A College of Physical Activity and Sport Sciences faculty member and a CPASS alumna are members of an international team that received the highly competitive Prince Faisal Bin Fahad Global Award for Sports Research by the Saudi Arabian Ministry of Sport and Leader’s Development Institute.
Dana Voelker, CPASS associate professor of sport, exercise, and performance psychology and Amanda Visek, associate professor at The George Washington University (WVU PhD SEP 2007), aim to advance youth sports in Saudi Arabia. The group includes Lisa Delpy Neirotti, The George Washington University, and Mohummed Alkhraji, King Saud University.
“This award represents a meaningful opportunity for global collaboration that aims to benefit children by leveraging the sport experience as a vehicle toward their longer-term health,” Voelker said. “The findings of this research will be used to inform national physical activity strategies and action plans that accelerate the speed and scale of equitably engaging Saudi Arabian children in sport.”
Selected from more than four hundred proposals spanning sixty plus countries, the institute chose seventeen projects to receive grants to execute a year-long research project focused on sports in Saudi Arabia.
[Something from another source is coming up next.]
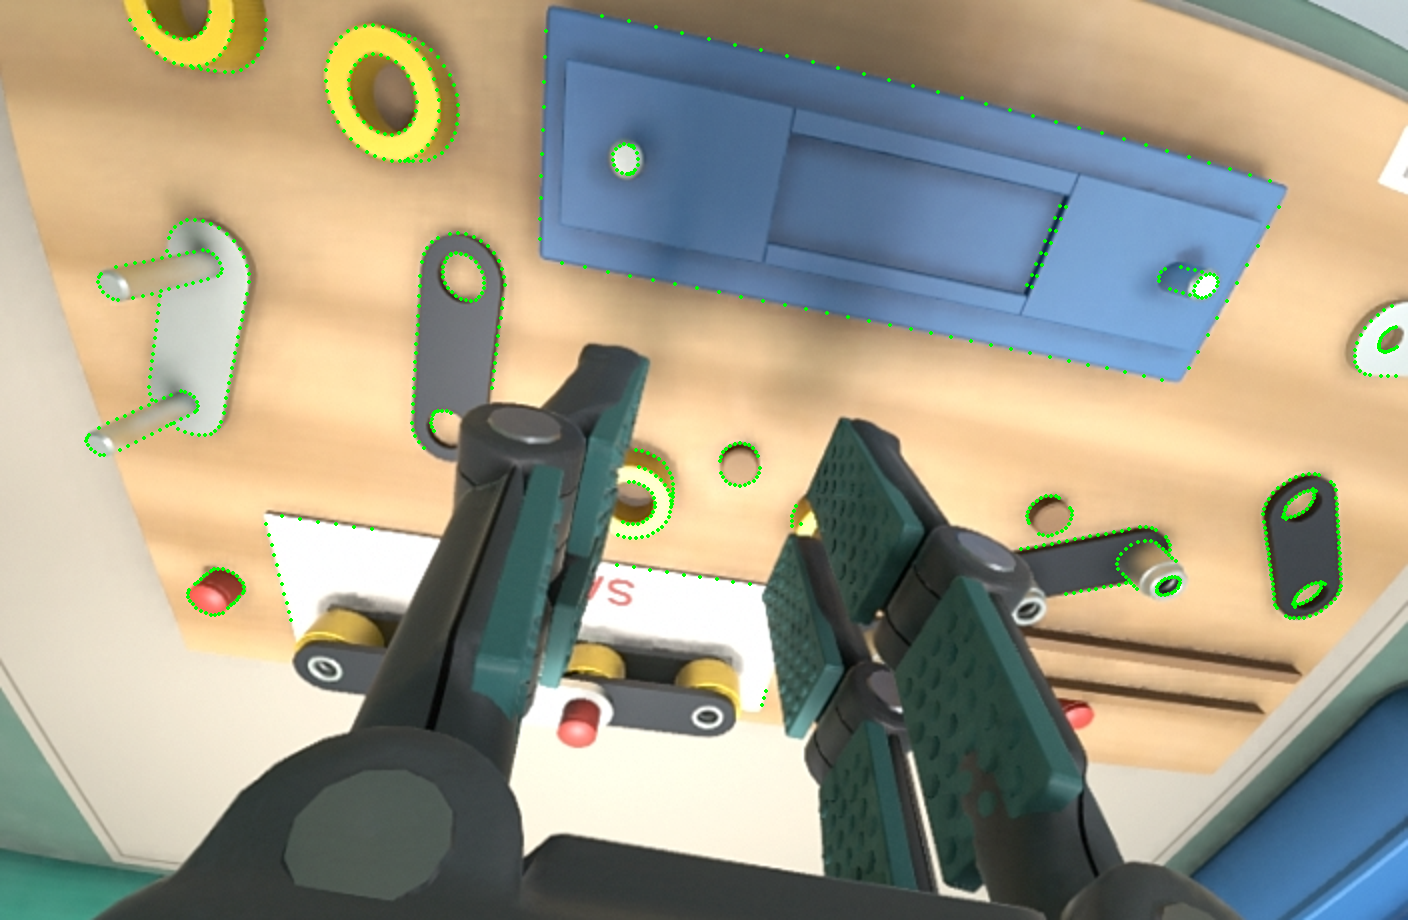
Recipients were selected by an independent scientific committee appointed by the International Academy of Sport Science and Technology based in Lausanne, Switzerland.
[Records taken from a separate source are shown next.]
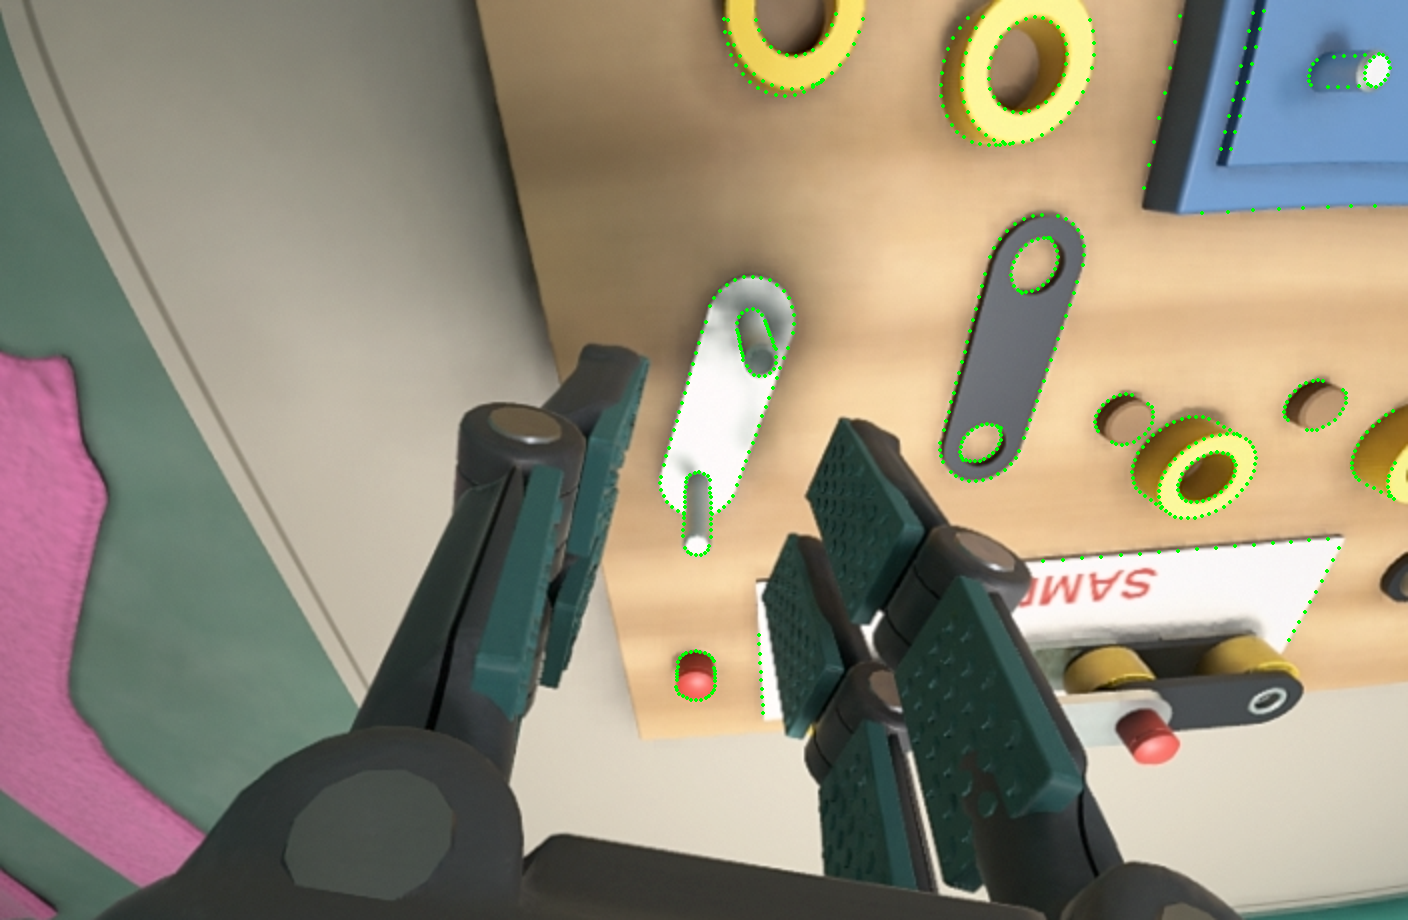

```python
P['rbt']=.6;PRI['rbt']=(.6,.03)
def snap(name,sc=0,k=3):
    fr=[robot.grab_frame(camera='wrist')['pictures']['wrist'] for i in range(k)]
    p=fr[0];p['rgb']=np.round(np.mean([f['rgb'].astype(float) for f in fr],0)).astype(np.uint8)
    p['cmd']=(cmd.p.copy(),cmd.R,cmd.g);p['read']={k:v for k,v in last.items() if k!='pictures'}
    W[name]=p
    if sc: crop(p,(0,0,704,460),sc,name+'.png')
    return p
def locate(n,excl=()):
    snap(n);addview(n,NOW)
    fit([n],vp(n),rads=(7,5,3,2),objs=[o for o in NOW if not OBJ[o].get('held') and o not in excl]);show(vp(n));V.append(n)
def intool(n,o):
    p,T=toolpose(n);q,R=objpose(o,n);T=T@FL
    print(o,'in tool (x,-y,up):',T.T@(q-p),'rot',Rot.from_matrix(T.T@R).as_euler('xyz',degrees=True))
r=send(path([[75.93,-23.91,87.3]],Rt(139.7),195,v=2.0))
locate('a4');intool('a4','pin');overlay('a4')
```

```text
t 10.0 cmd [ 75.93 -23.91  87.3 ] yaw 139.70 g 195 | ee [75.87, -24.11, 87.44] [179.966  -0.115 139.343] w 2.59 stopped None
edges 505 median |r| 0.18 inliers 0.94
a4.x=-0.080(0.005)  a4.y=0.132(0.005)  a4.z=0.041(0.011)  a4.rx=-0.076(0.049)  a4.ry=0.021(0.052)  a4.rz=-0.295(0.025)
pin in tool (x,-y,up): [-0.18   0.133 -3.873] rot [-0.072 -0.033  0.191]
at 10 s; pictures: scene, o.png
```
The award seeks to develop new foundational knowledge and expand upon existing information through ambitious research to promote a lasting impact on the sports dialogue in Saudi Arabia.
The sport scientist team will conduct two studies to identify the barriers and motivations of sport participation among Saudi Arabian youth, with a specific focus on understanding sex- and age-related effects across geographic regions of the Kingdom.
The Leaders Development Institute, an educational institution operating under the Saudi Arabian Ministry of Sport, announced the winners of the new edition of the Prince Faisal bin Fahad Award for Sports Research. The award is an international research grant program initially launched in 1983 by the late Prince Faisal bin Fahad Al Saud, President of the General Presidency of Youth Welfare (later the Ministry of Sport) and Chairman of the Saudi Arabian Olympic Committee.
The award is part of the Quality of Life Program under the larger mandate of Vision 2030 and aims to advance comprehensive academic knowledge in sports in Saudi Arabia. The winning projects are led by project teams representing forty-nine institutions and nineteen countries and include partnerships across academic, government and private institutions.